On 31 October, Lidén resigned as chairperson after just over a year, citing tactical disagreements over the commission's direction. His resignation coincided with a critical opinion piece published in Svenska Dagbladet by columnist Peter Wennblad. Wennblad had called for the commission's dissolution, arguing it was more concerned with furthering activist goals than conducting an objective and fair historical review. Lidén disagreed with Wennblad's commentary, calling it "unpleasant" (obehaglig) and inaccurate. Three other members also left during this autumn as well, bringing the total number of departures to nine. The Minister for Culture, Parisa Liljestrand of the Moderate Party commented on the wave of resignations, saying the members had "difficulties working together" (samarbetssvårigheter). Several members disputed Liljestrand's remarks; others agreed there was serious disagreement on the commission. The following February, the Sámi Parliament's steering group for the commission unanimously rejected the government's suggestion for a new chairperson, with Sámi politician Håkan Jonsson commenting that the person was "very competent" (väldigt kompetent) but not suited to the role. Lena Nyberg, the former director general of the Swedish Agency for Youth and Civil Society, ultimately took over. She began her tenure as the Truth Commission's third chairperson on 8 April 2025.
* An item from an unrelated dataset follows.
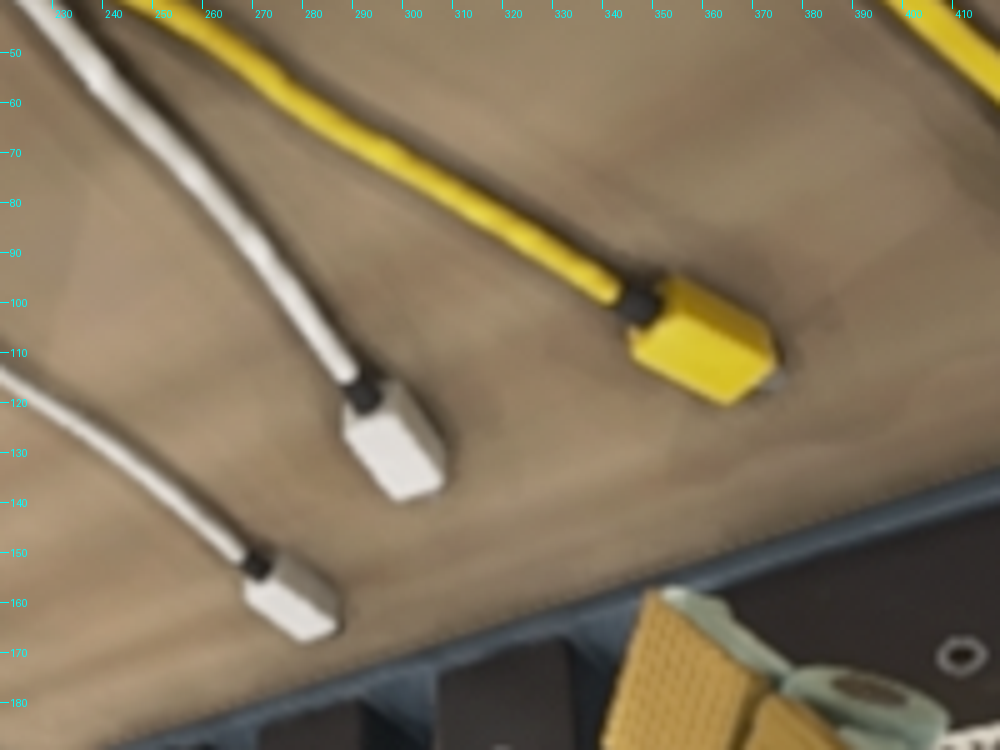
Approximately 300 oral interviews and 90 written testimonies from Sámi people across the country had been collected by January 2026. Norrländska Socialdemokraten reported that it constituted the largest study of its kind in Sweden. On 4 March, the Truth Commission for the Sami People delivered its first of three interim reports in a research anthology titled "Marken, vattnet, tankarna – konsekvenser för samer av svensk politik", during a ceremony at Umeå University. The document consists of 36 sections, examining topics such as water rights, language policy, and the effects of racial biology. Both historical and contemporary forms of discrimination were addressed. Liljestrand received the report on behalf of the government; the report was also submitted to the Sámi Parliament and Sáminuorra. A narrative volume is expected to be released next, followed by delivery of the final report to the government on 1 October.

== Analysis ==
The Swedish commission to address treatment of the Sámi people has received negative press coverage due to instability via numerous resignations. It is also distinguished from those in neighbouring countries of Norway and Finland by its lack of stated focus on reconciliation. Accordingly, the title of the Swedish commission only mentions truth and not reconciliation, unlike the Truth and Reconciliation Commission of Norway and the Sámi Truth and Reconciliation Commission of Finland. Malin Arvidsson, a human rights lecturer at Lund University who was involved in the corresponding commission for Tornedalians, Kvens, and Lantalaiset, said this was intentional, as the organizers felt truth must come before reconciliation.